Charlotte Chalmers, Janis MacCallum, Elaine Mowat, Norma Fulton

Abstract


Audio feedback has been shown to be popular and well received by students. However, there is little published work to indicate how effective audio feedback is in improving student performance.

Sixty students from a first year science degree agreed to take part in the study; thirty were randomly assigned to receive written feedback on coursework, thirty students received their feedback via audio files. Mean marks awarded for the coursework for each group were not significantly different. The end of module test included questions that specifically assessed topics from the coursework.
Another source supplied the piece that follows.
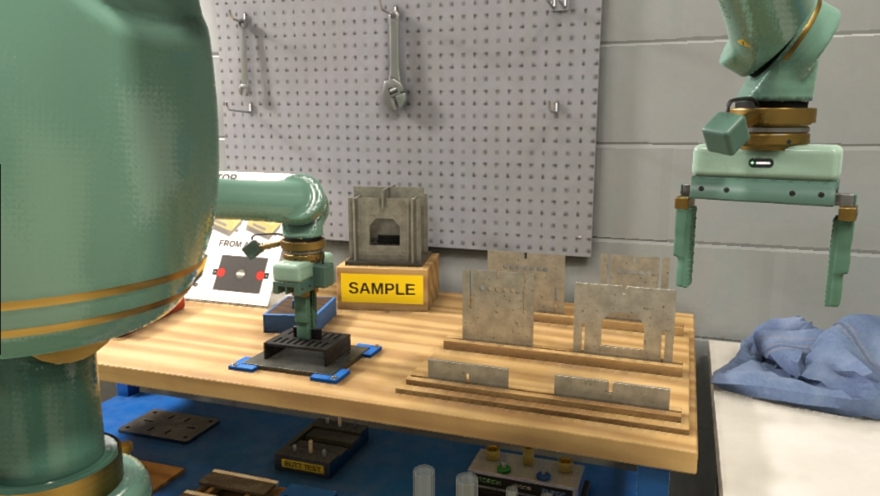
Overall test results were not significantly different for the two groups, nor were marks for the coursework-specific questions.

 

Samples of the tutor feedback were analysed and the language categorised. The mean word counts for audio feedback were significantly higher than word counts for written feedback. Analysis of the language used in feedback (measured by word count) indicated significantly higher word counts for audio feedback in the following categories, ‘explaining misunderstandings’ and ‘demonstration of good practice’. Since word counts for audio feedback might be expected to include a number of ‘filler’ words, the number of comments made under different categories was also compared for audio and written feedback. Significantly more comments were made using audio feedback in the categories ‘giving praise’, ‘explaining misunderstandings’, ‘demonstration of good practice’ and ‘justifying marks’.  Under the heading ‘suggesting approaches to future work’ more comments were made using written feedback than audio, although the mean number of comments in both forms of feedback in this category was very low. Whilst marks may not be improved for those students receiving audio rather than written feedback, the feedback given is much richer.

Keywords

Audio feedback; student performance; language of feedback.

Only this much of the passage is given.